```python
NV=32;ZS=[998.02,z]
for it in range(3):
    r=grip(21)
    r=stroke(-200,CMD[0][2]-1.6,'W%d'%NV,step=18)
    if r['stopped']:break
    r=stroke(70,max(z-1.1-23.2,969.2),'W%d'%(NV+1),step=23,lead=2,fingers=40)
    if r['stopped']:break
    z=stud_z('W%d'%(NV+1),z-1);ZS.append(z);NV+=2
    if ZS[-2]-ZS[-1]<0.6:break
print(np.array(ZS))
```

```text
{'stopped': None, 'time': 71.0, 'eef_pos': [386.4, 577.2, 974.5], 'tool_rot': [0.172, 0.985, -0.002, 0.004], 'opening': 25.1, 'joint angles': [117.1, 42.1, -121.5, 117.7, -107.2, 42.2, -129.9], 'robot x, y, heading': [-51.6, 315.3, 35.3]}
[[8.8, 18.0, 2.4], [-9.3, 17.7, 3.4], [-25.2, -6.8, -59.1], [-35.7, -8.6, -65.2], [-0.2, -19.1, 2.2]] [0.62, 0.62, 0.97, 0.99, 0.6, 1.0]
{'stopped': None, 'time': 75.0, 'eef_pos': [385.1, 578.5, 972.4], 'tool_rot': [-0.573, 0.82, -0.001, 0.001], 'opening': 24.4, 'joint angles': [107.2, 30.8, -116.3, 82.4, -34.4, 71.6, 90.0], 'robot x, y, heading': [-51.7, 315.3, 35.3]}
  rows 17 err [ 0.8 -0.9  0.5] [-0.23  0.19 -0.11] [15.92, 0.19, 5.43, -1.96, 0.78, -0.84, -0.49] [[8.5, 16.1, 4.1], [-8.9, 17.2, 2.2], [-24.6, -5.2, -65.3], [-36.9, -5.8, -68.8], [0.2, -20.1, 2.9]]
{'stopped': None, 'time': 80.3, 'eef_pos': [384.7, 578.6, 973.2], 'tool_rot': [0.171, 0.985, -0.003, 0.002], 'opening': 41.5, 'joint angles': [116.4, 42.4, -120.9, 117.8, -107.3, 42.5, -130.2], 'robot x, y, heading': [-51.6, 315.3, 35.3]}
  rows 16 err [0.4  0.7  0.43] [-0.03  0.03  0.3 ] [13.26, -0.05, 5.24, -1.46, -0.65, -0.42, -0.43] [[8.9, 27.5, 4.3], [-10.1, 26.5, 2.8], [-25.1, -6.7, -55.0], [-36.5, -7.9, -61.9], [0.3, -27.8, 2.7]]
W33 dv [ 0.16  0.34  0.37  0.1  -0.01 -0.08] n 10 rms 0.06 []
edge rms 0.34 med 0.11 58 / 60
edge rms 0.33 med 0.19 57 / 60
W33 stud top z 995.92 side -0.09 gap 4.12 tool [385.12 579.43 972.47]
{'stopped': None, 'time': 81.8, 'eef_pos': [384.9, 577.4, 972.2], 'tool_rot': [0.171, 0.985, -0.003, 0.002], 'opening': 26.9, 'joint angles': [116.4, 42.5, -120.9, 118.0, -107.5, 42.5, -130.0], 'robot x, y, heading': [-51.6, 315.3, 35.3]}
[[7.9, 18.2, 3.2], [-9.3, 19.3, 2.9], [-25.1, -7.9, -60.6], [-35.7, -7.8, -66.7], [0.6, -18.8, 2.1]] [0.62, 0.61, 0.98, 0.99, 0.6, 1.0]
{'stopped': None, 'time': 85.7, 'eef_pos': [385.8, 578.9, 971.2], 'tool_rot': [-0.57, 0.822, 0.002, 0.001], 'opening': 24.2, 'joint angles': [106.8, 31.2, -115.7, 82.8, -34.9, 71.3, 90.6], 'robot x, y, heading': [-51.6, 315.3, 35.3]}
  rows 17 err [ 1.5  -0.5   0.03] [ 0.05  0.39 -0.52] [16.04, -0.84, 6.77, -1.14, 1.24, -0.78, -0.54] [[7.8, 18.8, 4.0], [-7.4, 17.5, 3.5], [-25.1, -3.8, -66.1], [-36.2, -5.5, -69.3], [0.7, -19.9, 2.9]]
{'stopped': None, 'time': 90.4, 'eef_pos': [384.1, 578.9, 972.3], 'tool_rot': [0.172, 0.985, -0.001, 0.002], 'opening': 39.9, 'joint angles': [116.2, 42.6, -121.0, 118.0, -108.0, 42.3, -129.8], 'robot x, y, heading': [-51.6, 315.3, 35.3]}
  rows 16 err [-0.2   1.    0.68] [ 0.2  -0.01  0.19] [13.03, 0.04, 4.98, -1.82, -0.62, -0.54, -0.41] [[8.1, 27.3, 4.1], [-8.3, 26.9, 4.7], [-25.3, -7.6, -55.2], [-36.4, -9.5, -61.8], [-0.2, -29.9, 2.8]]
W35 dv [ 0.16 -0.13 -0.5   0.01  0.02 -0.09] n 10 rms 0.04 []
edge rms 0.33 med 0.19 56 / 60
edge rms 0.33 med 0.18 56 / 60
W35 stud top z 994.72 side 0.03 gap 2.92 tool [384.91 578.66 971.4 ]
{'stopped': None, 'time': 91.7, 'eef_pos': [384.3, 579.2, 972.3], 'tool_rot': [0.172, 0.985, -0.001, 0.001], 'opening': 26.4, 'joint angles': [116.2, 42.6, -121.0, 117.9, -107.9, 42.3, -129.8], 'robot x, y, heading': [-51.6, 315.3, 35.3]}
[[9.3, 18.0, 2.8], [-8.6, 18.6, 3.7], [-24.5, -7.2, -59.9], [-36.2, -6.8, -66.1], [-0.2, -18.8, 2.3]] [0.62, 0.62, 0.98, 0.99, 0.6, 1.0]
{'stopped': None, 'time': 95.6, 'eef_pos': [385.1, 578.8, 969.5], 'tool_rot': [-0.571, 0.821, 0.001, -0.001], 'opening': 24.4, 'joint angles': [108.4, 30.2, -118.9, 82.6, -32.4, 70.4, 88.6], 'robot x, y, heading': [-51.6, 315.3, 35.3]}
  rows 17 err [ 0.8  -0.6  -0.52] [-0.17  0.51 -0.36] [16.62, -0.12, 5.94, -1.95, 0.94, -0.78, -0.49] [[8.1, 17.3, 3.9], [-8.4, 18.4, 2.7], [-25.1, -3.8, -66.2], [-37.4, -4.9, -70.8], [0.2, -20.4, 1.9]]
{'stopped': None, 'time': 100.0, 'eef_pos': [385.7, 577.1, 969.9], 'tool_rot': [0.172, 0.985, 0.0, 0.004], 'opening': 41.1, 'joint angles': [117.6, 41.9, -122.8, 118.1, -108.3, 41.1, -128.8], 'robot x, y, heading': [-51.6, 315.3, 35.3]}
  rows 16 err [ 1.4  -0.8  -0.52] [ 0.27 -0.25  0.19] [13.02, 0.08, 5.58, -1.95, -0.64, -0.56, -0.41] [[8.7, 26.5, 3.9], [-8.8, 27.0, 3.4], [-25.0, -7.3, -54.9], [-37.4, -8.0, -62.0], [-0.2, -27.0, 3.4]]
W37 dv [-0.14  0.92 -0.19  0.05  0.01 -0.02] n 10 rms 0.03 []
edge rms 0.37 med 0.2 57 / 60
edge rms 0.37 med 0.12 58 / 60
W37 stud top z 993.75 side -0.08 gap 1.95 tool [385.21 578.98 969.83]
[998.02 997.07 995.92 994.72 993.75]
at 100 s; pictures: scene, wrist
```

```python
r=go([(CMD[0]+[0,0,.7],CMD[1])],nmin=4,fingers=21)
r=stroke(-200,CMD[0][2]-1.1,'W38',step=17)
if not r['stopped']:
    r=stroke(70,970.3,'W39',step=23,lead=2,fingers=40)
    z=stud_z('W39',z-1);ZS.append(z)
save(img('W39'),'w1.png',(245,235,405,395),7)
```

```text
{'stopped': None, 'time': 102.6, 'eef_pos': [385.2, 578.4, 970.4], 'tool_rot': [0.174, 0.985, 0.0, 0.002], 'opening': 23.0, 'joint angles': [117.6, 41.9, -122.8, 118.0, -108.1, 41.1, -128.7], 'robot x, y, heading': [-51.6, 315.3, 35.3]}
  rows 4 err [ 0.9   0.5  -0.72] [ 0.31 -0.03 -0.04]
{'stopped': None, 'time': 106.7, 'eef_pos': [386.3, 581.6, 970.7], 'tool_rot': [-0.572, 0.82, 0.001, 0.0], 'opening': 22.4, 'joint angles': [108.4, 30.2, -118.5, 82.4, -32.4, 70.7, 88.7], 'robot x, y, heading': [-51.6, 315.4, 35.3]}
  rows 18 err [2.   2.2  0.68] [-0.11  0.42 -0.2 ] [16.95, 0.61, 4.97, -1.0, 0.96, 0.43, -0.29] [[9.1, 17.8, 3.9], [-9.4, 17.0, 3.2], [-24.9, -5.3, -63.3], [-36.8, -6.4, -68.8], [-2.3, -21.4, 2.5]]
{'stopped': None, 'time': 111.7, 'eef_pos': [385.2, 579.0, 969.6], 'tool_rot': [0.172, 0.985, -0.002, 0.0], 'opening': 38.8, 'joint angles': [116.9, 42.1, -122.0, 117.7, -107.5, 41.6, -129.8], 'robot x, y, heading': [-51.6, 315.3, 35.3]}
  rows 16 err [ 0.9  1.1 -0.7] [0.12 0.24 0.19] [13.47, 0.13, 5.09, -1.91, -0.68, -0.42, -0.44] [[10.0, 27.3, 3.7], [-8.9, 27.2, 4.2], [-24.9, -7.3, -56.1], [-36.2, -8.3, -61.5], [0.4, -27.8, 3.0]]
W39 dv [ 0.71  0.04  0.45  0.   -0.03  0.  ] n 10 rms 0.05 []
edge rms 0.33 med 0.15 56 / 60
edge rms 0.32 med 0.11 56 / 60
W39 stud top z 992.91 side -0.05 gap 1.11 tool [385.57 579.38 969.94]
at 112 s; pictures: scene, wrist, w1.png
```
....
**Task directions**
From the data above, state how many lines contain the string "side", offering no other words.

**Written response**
4